131313's view is far more functional. If you weren't taught it though, how would you know? And unlearning the other is plain hard!

Thanks for your feedback and follow-up.


131313 said:
...Things are just never all that exciting when you actually attain them. It's the struggle for achievement that really matters, and it's also the reason why most people who achieve things through doping will never really have much of a level of satisfaction with their achievements...

To be fair to the athlete, I think what I was trying to highlight was the fact that, having earned that first victory after all of the hard work done to make it possible, repeating the achievement in following years can be a a let-down and no matter how hard he trains on the bike he won't recapture the same positive feelings (or the intensity of feeling) just by winning a second, third or fourth time. And the desire to again experience the overwhelmingly positive sensation of the win can lead one to seek it out through other means.

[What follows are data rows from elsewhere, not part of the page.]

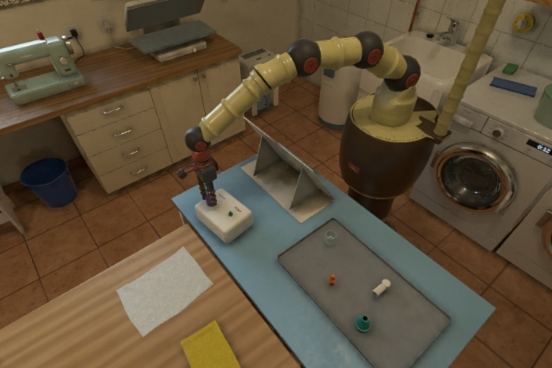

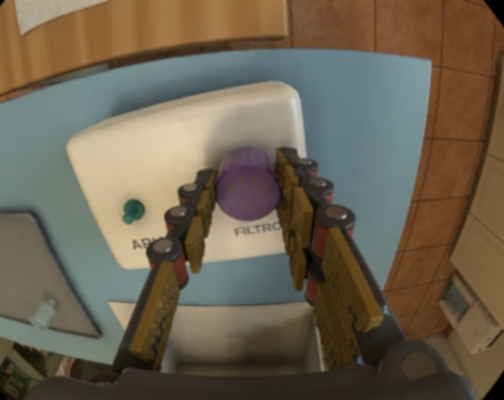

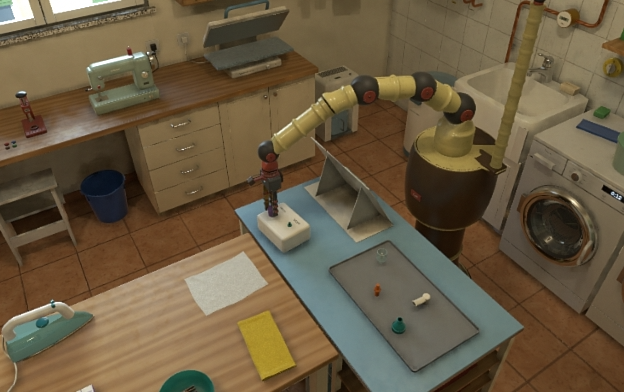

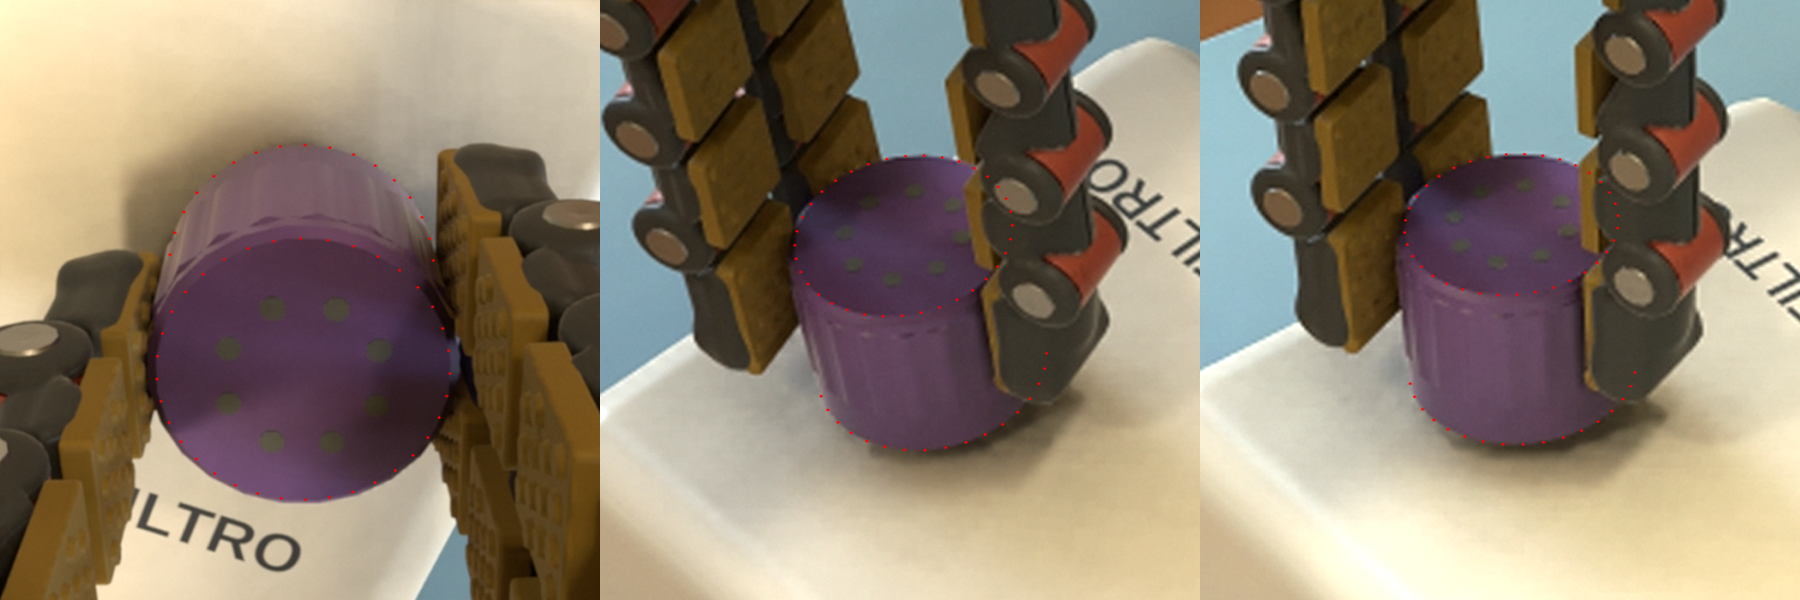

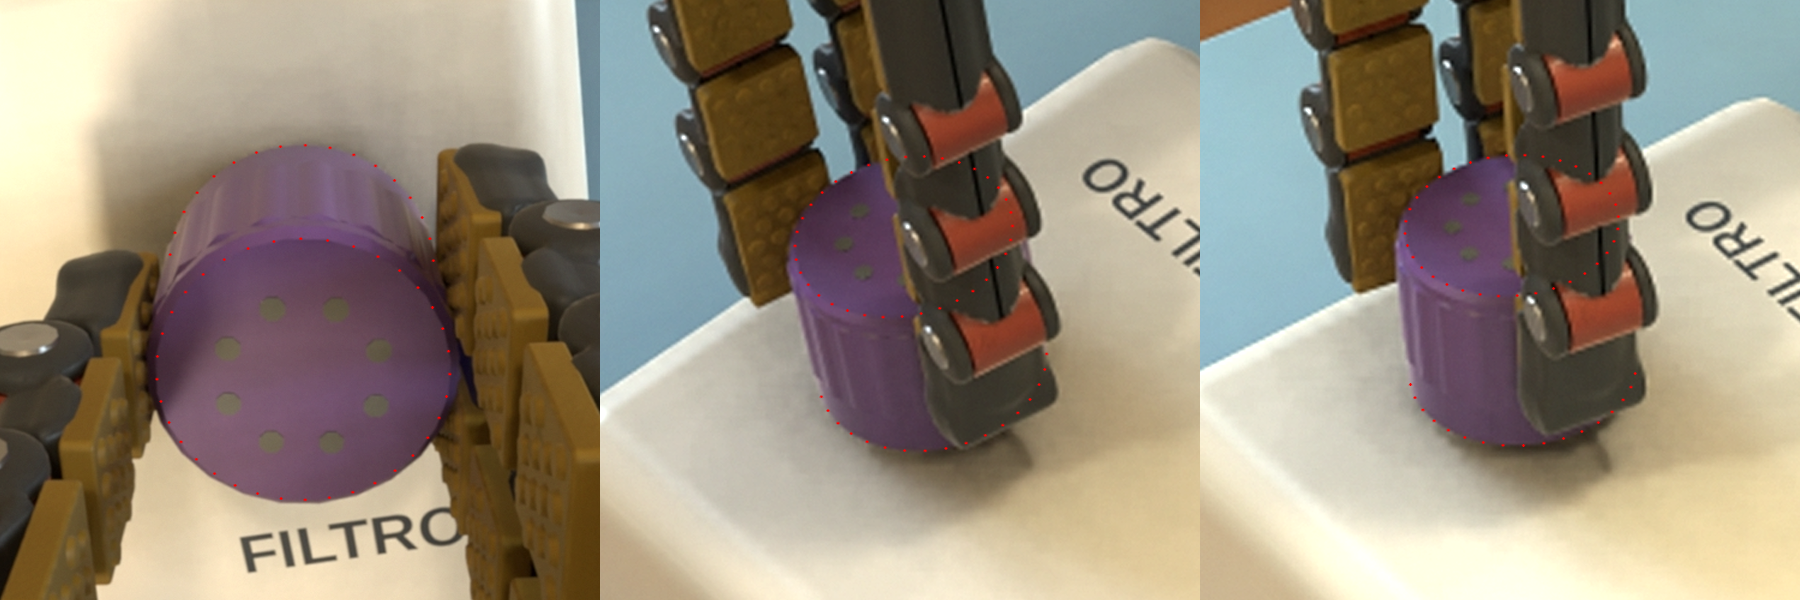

I also disagree to some degree ;) w/ the claim that an athlete who is doping doesn't derive satisfaction from their achievements (although I realize you qualified it by saying "most people"). When you believe that by doping you're only leveling the playing field, you're still free to attribute much of your win to your own effort. And then even the athlete who knows that by doping he's obtained an unfair advantage can derive a twisted satisfaction from having done something his competitors were otherwise unwilling or unable to do.

Of course ultimately one can't/shouldn't make broad generalities but I'm just making conversation. Cheers.